A
DEPRESSÃO E A AUSÊNCIA DE SENTIDO
“o homem não pode suportar uma vida sem
significado”.
Jung – Face to face: BBC
No século XX, o vazio
existencial tornou-se um fator comum; o século XXI chegou e essa realidade
continua a apresentar-se cada vez mais pujante. Na análise da logoterapia, por
exemplo, tudo isso é decorrente da dupla perda sofrida ao longo da História da
Humanidade. Perdemos alguns dos nossos instintos animais básicos,
principalmente aqueles que regulam o comportamento do animal e asseguram sua existência,
e também perdemos as tradições, que serviam de apoio para o nosso
comportamento. O homem e a mulher do novo século não encontram, para a
logoterapia, nenhum instinto que lhes diga o que devem fazer e nem tradição que
direcione o que deveriam fazer; na maioria das vezes, não sabem sequer o que
desejam fazer.
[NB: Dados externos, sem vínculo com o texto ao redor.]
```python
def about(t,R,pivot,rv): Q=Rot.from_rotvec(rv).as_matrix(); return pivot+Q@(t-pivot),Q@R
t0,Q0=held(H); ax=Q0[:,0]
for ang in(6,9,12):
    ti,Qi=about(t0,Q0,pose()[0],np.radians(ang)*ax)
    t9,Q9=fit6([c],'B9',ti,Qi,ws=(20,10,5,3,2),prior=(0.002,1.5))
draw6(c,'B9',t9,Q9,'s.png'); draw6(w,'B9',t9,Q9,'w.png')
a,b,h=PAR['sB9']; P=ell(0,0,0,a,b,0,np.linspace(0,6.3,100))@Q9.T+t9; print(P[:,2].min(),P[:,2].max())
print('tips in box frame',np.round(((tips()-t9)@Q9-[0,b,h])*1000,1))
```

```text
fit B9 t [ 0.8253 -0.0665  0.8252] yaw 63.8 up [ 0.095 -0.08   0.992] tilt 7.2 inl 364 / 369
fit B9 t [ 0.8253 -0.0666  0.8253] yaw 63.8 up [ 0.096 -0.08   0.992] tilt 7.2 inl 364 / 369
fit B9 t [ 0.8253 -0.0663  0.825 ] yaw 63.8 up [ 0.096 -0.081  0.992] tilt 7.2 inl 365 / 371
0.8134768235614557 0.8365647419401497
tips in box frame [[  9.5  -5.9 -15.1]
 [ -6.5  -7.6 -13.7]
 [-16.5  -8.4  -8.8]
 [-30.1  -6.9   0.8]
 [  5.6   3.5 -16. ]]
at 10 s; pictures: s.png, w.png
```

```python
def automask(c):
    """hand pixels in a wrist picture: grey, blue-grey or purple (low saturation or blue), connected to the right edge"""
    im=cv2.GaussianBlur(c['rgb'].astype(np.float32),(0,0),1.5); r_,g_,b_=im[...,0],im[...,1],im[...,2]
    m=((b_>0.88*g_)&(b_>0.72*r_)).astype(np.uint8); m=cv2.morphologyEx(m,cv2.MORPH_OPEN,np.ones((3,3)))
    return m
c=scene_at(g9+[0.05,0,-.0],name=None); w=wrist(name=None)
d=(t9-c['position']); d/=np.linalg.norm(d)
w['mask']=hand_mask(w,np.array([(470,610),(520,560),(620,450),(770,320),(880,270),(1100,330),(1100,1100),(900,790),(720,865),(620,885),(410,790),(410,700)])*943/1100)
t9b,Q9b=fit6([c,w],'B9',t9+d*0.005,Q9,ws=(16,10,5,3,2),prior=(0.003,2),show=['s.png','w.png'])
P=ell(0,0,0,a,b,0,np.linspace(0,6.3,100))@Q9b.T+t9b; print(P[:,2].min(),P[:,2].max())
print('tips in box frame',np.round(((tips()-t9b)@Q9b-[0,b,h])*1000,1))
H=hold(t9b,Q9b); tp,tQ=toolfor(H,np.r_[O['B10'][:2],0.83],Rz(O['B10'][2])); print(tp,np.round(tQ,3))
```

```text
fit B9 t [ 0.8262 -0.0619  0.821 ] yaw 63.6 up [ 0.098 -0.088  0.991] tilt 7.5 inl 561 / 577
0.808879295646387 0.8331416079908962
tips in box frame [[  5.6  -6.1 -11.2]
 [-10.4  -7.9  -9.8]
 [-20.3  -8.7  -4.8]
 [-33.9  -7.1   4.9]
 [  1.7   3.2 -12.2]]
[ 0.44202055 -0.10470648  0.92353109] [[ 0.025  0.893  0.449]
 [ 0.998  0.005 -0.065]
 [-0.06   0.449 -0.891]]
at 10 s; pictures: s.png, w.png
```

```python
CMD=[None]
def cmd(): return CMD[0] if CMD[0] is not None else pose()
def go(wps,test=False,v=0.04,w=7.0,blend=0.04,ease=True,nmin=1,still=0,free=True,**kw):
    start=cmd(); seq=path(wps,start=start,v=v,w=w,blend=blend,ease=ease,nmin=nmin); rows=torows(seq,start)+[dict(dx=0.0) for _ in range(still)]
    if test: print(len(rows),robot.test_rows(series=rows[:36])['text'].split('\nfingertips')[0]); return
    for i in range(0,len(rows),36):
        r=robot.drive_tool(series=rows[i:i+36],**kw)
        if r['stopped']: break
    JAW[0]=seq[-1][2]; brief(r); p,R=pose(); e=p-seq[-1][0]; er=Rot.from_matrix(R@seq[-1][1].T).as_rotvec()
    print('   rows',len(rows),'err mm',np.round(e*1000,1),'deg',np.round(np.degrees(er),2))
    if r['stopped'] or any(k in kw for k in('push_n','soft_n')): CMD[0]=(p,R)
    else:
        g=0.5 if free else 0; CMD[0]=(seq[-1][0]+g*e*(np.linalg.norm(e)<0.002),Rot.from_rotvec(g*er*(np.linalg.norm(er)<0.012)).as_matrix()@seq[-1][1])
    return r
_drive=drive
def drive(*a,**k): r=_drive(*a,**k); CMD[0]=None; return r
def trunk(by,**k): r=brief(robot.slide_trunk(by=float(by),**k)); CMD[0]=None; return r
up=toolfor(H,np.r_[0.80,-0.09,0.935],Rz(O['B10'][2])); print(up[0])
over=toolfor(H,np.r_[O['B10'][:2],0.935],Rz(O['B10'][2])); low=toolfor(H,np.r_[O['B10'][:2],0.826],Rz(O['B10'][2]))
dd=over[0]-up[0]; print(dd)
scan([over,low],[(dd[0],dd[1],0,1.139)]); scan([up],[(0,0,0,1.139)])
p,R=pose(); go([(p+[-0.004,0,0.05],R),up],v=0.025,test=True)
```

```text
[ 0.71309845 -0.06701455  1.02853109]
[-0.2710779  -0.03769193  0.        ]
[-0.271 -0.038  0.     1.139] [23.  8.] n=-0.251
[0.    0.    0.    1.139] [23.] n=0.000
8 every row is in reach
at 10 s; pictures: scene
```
Surge aí, para Victor Emil Franklin, no livro Em busca de Sentido, p.97, o problema
do vazio: “em vez disso, ele deseja fazer
o que os outros fazem (conformismo), ou ele faz o que outras pessoas querem que
ele faça (totalitarismo)”.
Joanna de Ângelis no livro Amor Imbatível Amor, reforça essa tese
complementando:
“Diante disso, o indivíduo é obrigado a escolher, com discernimento para
eleger, dando surgimento a outro tipo de instinto de sobrevivência para
prosseguir lutando. Sem uma decisão clara, torna-se instrumento de outros,
agindo conforme as demais pessoas, em atitude conformista, não reagindo dos
impositivos do meio, perdendo-se, sem motivação, ou se deixa conduzir pelos
interesses do grupo, atuando conforme o mesmo, que lhe impõe comportamentos
agressivos, anulando o seu interesse e alterando o seu campo de ação”.
Com a desvalorização das
experiências objetivas, a busca pelo significado torna-se cada vez mais
desprezada, e nos perguntamos se realmente necessitamos encontra-lo, mas o
máximo que podemos responder é que, para vivermos bem, temos necessidade de
significado, embora não saibamos dizer por quê. Vivemos numa época de
paliativos crescentes. Nunca foi tão fácil decidirmos o que sentir e o que não
sentir.
Mas, como uma pessoa pode
chegar ao estágio de desconectar-se de sua própria essência, de não conseguir
perceber que a vida tem um significado mais profundo?
Jung, em muitos dos seus
relatos, associava a “neurose” à ausência de sentido, e para ele somente a experiência
do “numinoso” cessava a doença:
“Vi muitas vezes que os
homens ficam neuróticos quando se contentam com respostas insuficientes ou
falsas às questões da vida. Procuram situação, casamento, reputação, sucesso
exterior e dinheiro; mas permanecem neuróticos e infelizes, mesmo quando
atingem o que buscavam. Essas pessoas sofrem, frequentemente, de uma grande
limitação do espírito. Sua vida não tem conteúdo suficiente não tem sentido.
Quando pode expandir-se numa personalidade mais vasta, a neurose em geral
cessa.” JUNG, Escritos Diversos.
Ao perder o contato com sua
personalidade maior, com o seu melhor, o ser despersonaliza-se e, “nesse vazio que surge, por falta de
motivação real para prosseguir, foge para o alcoolismo, para as drogas, para o
sexo ou tomba em depressão...” ÂNGELIS, livro Amor Imbatível Amor.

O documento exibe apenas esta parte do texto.